Family & Relationships Friends & Friendship

Relationship Problems And The In-laws

Both partners in a relationship are usually in touch with their own parents, and although this is usually a great support for them, it can sometimes cause difficulties. Relationship problems may arise where, say the parents of Partner A do not approve of their son/daughter's partner, and conflict arises.

The dilemma that Partner A has is to keep both relationships going without losing either his/her parents or his/her partner. It may take quite a lot of skill to balance this situation, for example not challenging either the partner or the parents too heavily when they express their opinion of the other, and managing to keep the peace at times when the two antagonistic parties meet.

Christmas and birthdays may be a particularly tense time for partners in this position.
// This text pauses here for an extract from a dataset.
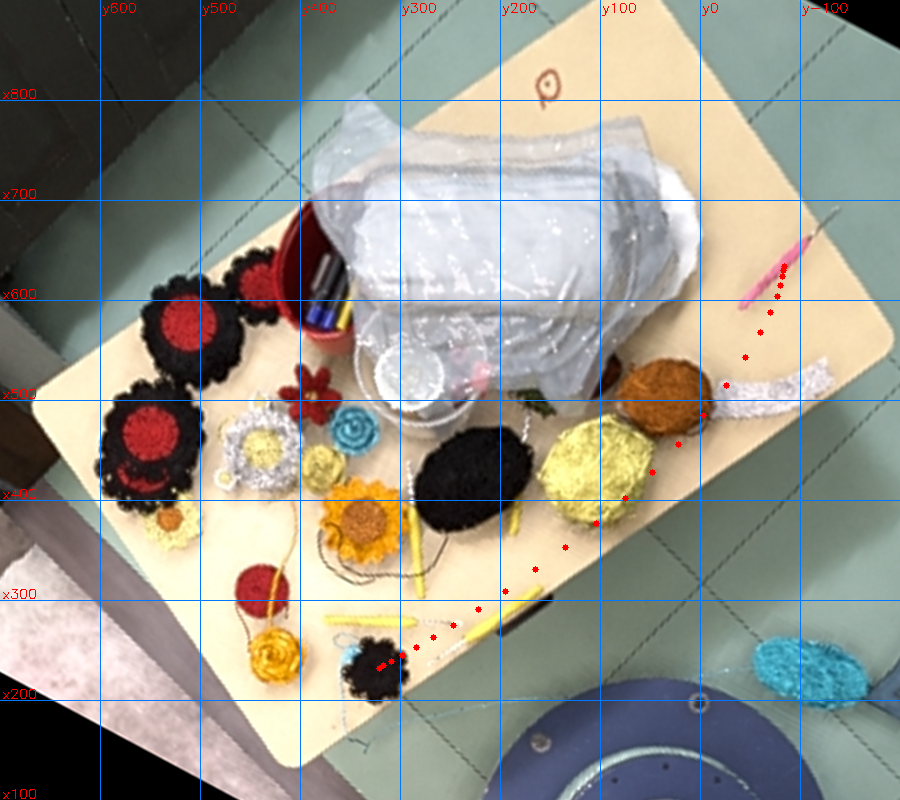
One trap to avoid is talking negatively about one party to the other, because a kind of amplification process may build up, in which the person being talked to begins to sense that they can win the battle and detach the partner from the other party.

If you are forced to make a decision between partner and parents, this can be difficult, and your decision will have to depend on how much is at stake (e.g. the welfare of your children) and on how much you value your partner and your parents.

Other relationship problems with families of origin (in-laws) is when Partner A's parents want to be a controlling influence in the relationship, especially where the rearing of children is involved. Their advice may be very good, but when Partner B (often the male in this situation) is bypassed in making important decisions about the children, for example about education or religion, he may feel neglected and resent it.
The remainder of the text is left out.